The team also studied the varying phase dynamics of the bundle’s response to the sound. This involved stimulating a bundle while recording the phase of its spontaneous oscillations. The researchers used a high-speed camera to measure the degree of synchronization between the oscillations and an input sound signal. “We saw that when the stimulation was very strong, the oscillations and our signal showed a constant phase difference: they were always ‘phase-locked’. But for a weaker signal, we saw ‘phase slips’: intermittently there is synchronization, then it is lost for a while, and then it is synchronized again,” explains Roongthumskul.

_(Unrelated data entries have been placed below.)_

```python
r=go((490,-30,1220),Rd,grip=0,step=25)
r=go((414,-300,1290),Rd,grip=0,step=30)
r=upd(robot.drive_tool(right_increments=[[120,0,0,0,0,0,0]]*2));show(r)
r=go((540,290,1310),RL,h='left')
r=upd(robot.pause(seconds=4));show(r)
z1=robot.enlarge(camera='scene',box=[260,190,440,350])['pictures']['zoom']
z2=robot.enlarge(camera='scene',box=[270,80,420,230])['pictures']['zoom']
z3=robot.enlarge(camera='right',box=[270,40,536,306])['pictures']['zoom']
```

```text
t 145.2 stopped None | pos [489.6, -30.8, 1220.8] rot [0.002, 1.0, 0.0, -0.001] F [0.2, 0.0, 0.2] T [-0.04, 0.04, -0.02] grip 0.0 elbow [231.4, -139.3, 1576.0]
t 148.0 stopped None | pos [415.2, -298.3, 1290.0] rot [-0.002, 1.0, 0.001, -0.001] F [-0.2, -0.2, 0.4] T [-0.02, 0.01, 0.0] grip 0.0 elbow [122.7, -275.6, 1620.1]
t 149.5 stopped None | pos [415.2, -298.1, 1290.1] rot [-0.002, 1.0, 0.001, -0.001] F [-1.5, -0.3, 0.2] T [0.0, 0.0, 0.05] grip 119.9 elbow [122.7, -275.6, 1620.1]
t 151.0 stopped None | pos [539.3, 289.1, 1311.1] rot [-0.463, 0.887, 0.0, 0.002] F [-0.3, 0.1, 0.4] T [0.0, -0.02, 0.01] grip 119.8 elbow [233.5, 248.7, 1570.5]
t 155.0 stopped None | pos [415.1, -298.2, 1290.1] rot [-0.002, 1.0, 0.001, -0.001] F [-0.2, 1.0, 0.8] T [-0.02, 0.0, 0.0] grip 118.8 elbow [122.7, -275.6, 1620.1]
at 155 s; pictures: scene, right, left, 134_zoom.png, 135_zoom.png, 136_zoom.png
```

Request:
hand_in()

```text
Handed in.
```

These observations suggest that the phase dynamics follow predictions based on a different set of equations than previously thought. The new equations predict that once a stimulus is applied, the response is very quick and sensitive. This advantage could point to the mechanism that allows for the detection of extremely soft sounds.

Although Roongthumskul cautions that the spontaneous oscillations have not been seen in living ears – it is very hard to image the bundles while they are within the ear – he says that the new results should give a better understanding of the dynamics of hearing. He also admits that much more work is needed. “What we don’t understand is how we can hear 0 dB sounds, especially as some of these sounds cause vibrations that are less than the thermal fluctuations or the background noise in the ear itself,” he says.

The results are published in Physical Review Letters.